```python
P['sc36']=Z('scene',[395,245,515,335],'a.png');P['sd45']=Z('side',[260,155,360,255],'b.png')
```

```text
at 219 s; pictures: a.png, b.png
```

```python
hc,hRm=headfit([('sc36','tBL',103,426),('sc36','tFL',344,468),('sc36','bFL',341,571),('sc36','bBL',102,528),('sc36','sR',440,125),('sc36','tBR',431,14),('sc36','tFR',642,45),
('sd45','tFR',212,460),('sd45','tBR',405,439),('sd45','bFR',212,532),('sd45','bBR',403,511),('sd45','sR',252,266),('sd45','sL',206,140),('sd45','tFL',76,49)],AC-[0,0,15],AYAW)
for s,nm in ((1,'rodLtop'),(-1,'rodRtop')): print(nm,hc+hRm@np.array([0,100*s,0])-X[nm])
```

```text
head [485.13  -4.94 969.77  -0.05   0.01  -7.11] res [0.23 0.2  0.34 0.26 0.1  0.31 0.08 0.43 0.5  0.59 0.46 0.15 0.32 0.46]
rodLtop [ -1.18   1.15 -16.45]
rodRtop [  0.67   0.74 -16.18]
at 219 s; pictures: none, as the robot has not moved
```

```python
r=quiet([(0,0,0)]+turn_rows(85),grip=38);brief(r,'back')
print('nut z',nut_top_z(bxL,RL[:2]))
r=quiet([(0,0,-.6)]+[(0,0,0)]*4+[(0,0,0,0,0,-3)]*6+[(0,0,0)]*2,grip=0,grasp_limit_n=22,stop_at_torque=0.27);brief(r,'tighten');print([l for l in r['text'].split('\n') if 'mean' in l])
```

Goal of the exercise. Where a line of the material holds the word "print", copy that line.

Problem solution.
for s,nm in ((1,'rodLtop'),(-1,'rodRtop')): print(nm,hc+hRm@np.array([0,100*s,0])-X[nm])
print('nut z',nut_top_z(bxL,RL[:2]))
r=quiet([(0,0,-.6)]+[(0,0,0)]*4+[(0,0,0,0,0,-3)]*6+[(0,0,0)]*2,grip=0,grasp_limit_n=22,stop_at_torque=0.27);brief(r,'tighten');print([l for l in r['text'].split('\n') if 'mean' in l])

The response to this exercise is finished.